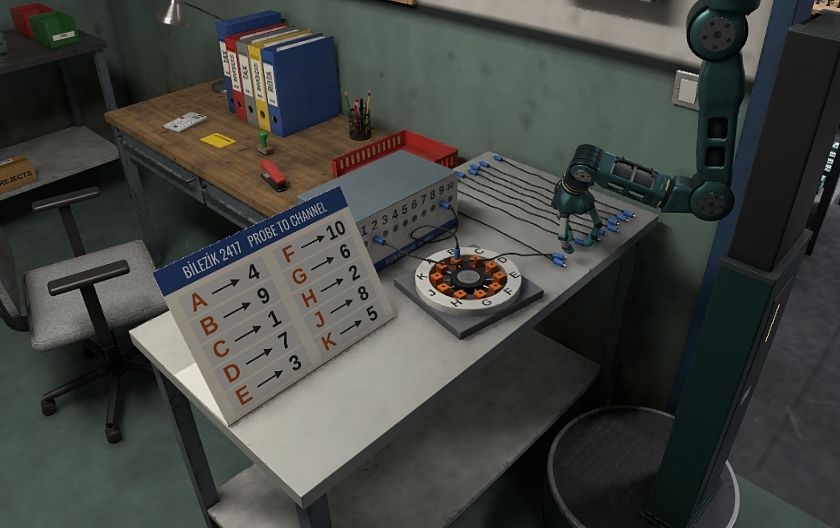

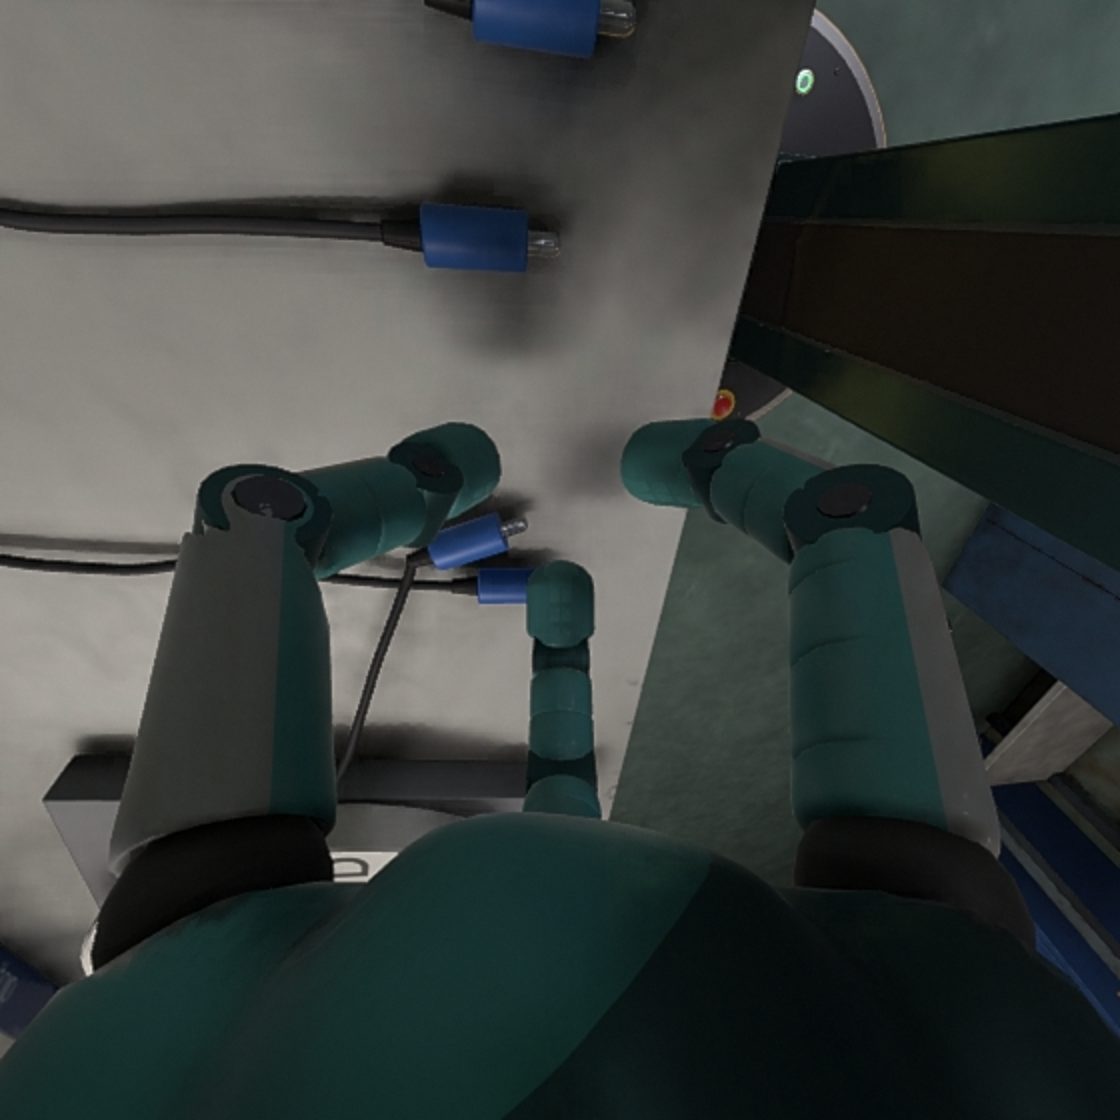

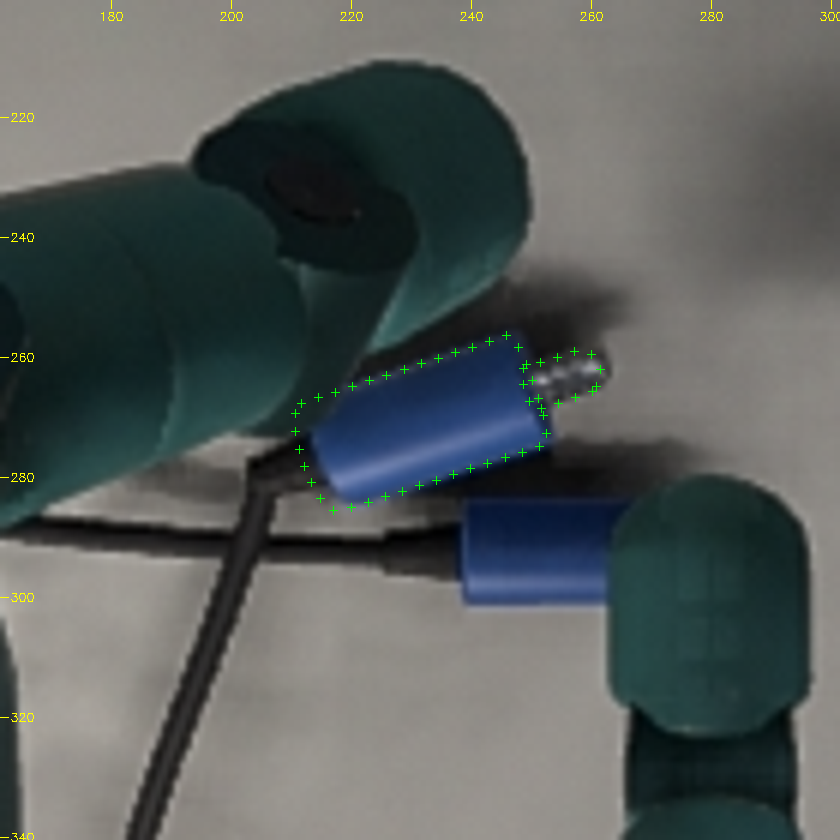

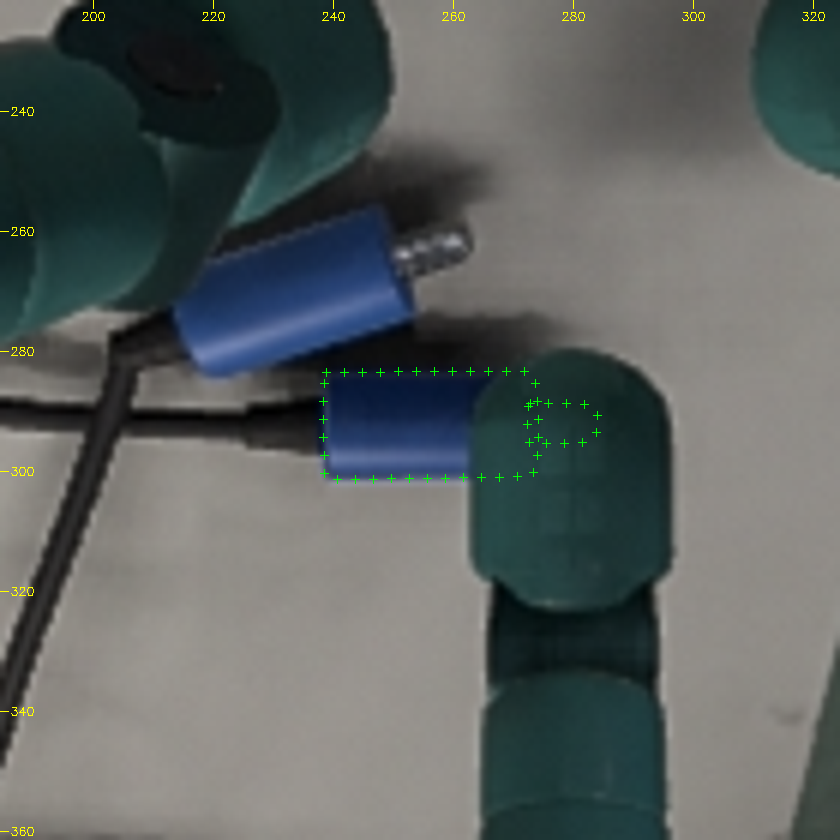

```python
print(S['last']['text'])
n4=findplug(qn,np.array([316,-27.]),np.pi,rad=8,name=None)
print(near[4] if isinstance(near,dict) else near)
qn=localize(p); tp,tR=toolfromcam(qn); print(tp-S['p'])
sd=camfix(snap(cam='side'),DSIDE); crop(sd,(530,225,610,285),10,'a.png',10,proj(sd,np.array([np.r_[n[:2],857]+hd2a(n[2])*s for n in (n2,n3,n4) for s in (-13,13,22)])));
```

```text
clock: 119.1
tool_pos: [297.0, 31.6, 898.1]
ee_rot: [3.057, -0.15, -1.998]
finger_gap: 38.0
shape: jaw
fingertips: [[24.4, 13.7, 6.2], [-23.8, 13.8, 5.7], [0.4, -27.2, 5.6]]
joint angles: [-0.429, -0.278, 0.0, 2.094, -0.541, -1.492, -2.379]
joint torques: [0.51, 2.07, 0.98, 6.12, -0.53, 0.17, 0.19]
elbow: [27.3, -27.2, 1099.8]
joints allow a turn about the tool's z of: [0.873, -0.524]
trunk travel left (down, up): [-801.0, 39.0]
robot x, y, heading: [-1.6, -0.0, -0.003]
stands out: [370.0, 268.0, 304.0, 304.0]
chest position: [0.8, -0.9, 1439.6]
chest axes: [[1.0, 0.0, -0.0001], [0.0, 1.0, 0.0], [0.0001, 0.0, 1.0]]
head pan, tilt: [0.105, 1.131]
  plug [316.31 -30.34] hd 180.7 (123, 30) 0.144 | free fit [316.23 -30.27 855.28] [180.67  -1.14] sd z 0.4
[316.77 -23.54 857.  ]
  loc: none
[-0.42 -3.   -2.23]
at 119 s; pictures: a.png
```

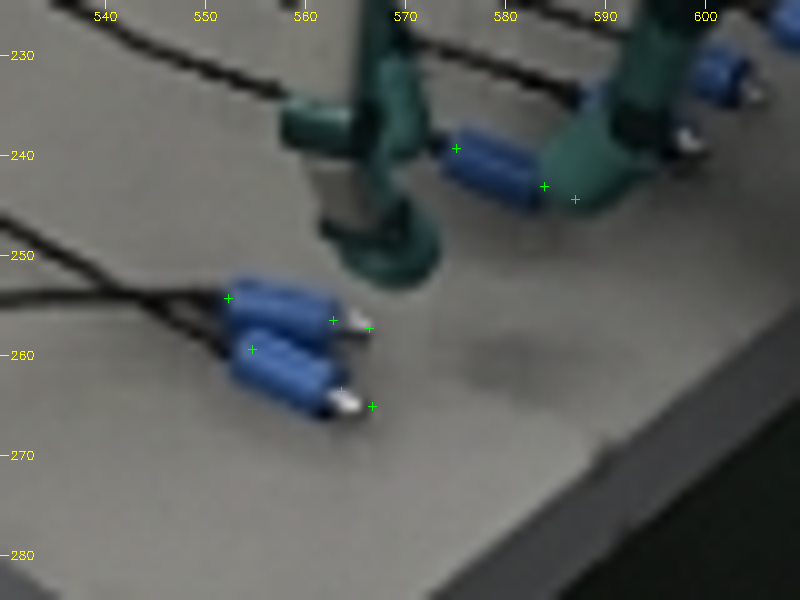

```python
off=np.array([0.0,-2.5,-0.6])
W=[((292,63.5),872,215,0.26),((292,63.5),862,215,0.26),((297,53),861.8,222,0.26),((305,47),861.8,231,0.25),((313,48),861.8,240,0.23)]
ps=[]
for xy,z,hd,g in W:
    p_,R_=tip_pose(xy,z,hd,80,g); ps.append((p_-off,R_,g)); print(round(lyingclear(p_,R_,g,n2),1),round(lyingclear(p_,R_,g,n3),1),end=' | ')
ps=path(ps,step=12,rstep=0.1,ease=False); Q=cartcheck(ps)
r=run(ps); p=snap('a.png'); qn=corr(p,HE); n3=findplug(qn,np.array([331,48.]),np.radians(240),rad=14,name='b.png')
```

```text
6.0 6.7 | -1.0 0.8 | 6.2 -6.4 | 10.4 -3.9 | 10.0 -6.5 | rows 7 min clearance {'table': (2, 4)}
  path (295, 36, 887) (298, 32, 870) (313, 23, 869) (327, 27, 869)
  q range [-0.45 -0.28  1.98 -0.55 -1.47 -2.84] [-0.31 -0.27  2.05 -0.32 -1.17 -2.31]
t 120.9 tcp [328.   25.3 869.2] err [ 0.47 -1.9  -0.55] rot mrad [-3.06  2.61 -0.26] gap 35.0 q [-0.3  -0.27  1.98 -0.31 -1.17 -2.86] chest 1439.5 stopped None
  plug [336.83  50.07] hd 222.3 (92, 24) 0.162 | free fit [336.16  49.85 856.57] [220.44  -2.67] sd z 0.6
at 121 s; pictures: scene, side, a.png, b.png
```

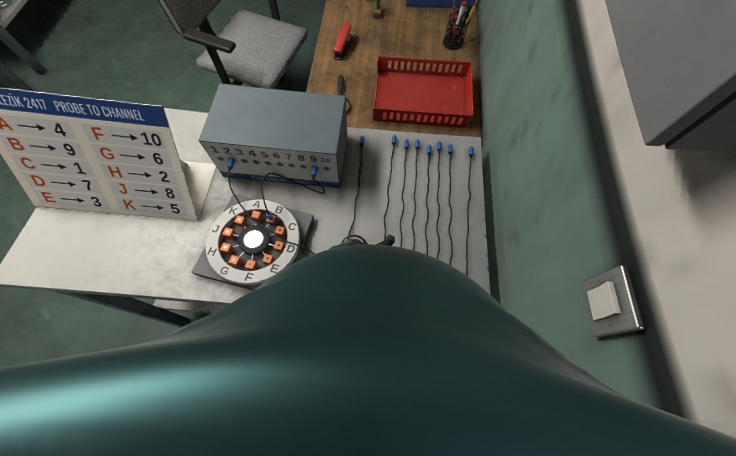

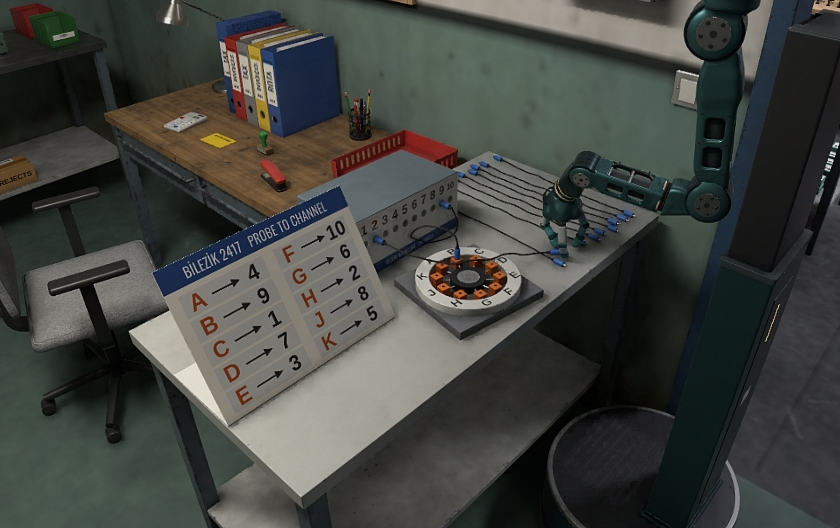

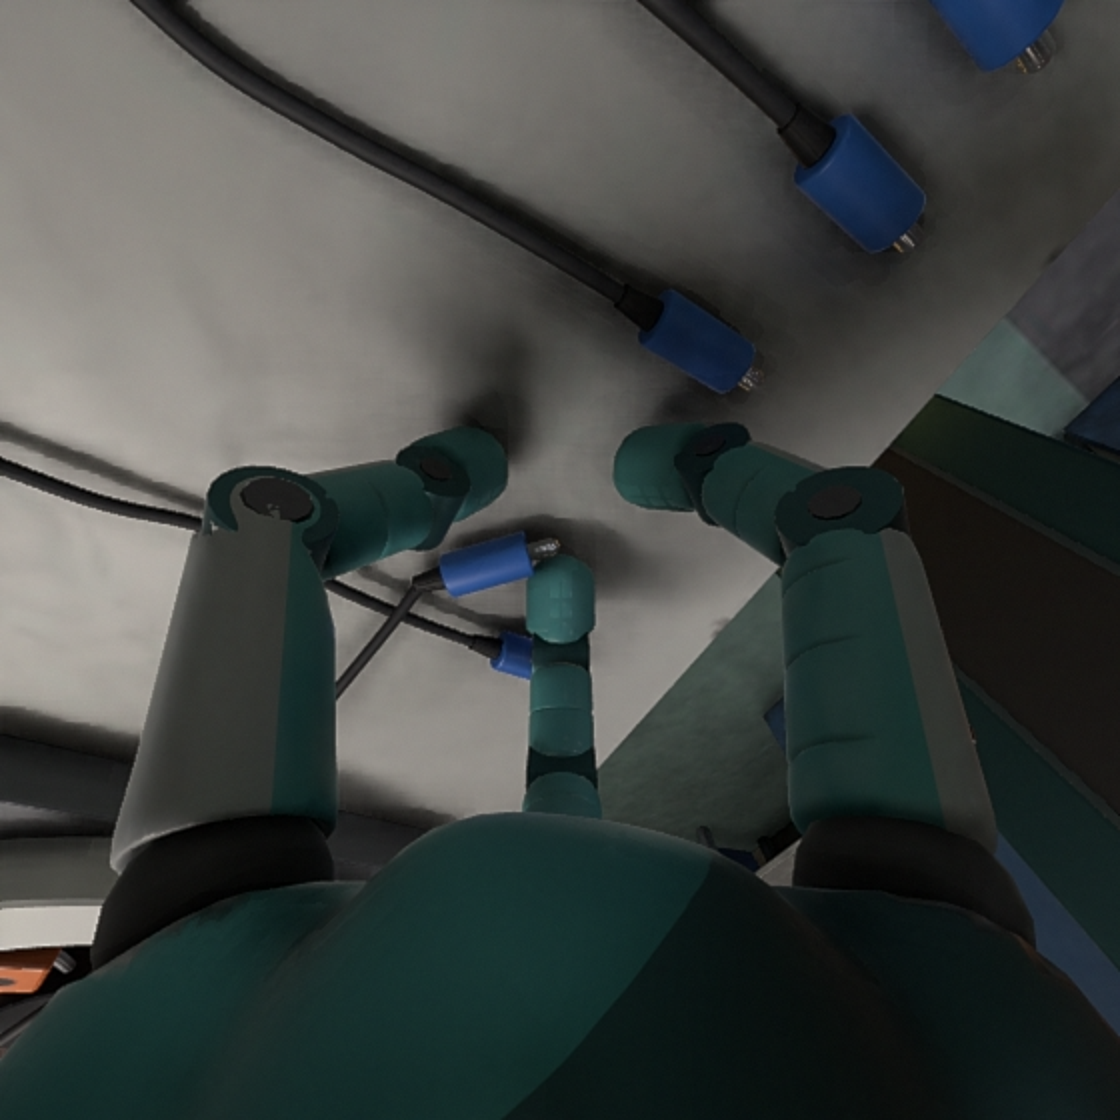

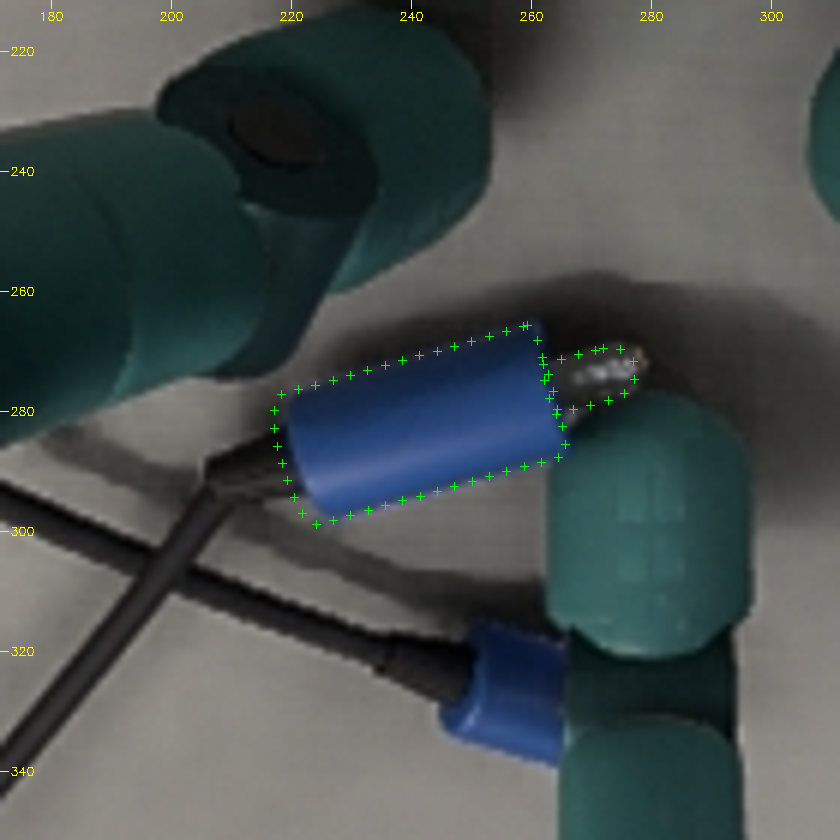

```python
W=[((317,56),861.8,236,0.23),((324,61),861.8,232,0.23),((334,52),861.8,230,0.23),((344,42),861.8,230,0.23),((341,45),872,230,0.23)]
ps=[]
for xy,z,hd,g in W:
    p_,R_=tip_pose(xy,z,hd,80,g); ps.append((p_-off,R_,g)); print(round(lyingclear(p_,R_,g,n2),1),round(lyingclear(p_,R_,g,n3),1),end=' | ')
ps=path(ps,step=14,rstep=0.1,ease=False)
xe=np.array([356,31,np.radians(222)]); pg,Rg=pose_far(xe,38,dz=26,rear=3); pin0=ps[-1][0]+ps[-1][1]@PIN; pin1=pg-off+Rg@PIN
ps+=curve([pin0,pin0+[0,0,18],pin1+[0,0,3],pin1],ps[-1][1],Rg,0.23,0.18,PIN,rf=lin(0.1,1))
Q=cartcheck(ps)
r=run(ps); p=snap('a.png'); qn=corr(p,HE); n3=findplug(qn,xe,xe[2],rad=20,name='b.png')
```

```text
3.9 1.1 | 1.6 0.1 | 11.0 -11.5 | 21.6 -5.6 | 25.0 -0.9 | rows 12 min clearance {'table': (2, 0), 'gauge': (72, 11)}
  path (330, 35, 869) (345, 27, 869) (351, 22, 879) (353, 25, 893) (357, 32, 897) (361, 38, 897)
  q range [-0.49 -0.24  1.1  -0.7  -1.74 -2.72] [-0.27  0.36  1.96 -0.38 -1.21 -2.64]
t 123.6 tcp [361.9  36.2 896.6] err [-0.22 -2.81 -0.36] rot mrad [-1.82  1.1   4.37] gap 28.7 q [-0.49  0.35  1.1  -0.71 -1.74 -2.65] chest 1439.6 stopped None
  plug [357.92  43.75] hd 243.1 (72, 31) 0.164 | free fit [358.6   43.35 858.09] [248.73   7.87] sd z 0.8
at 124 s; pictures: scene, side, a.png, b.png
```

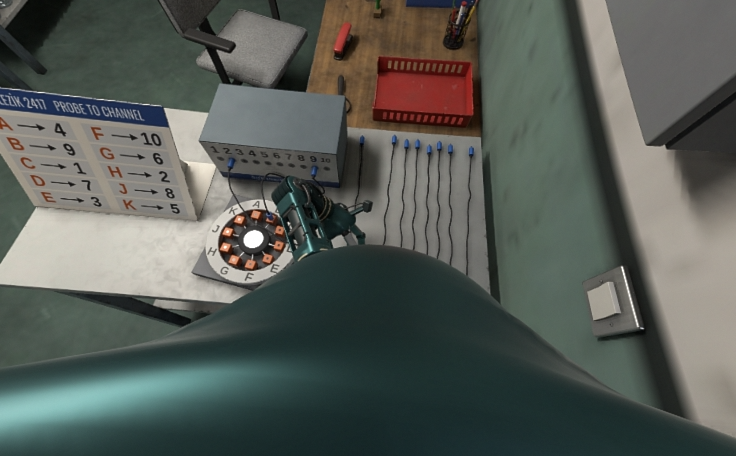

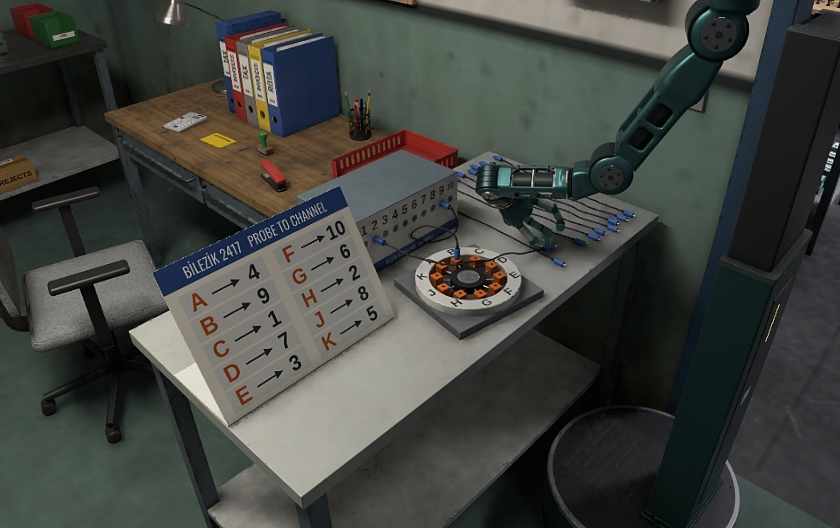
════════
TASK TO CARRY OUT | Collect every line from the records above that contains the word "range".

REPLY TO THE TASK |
  q range [-0.45 -0.28  1.98 -0.55 -1.47 -2.84] [-0.31 -0.27  2.05 -0.32 -1.17 -2.31]
  q range [-0.49 -0.24  1.1  -0.7  -1.74 -2.72] [-0.27  0.36  1.96 -0.38 -1.21 -2.64]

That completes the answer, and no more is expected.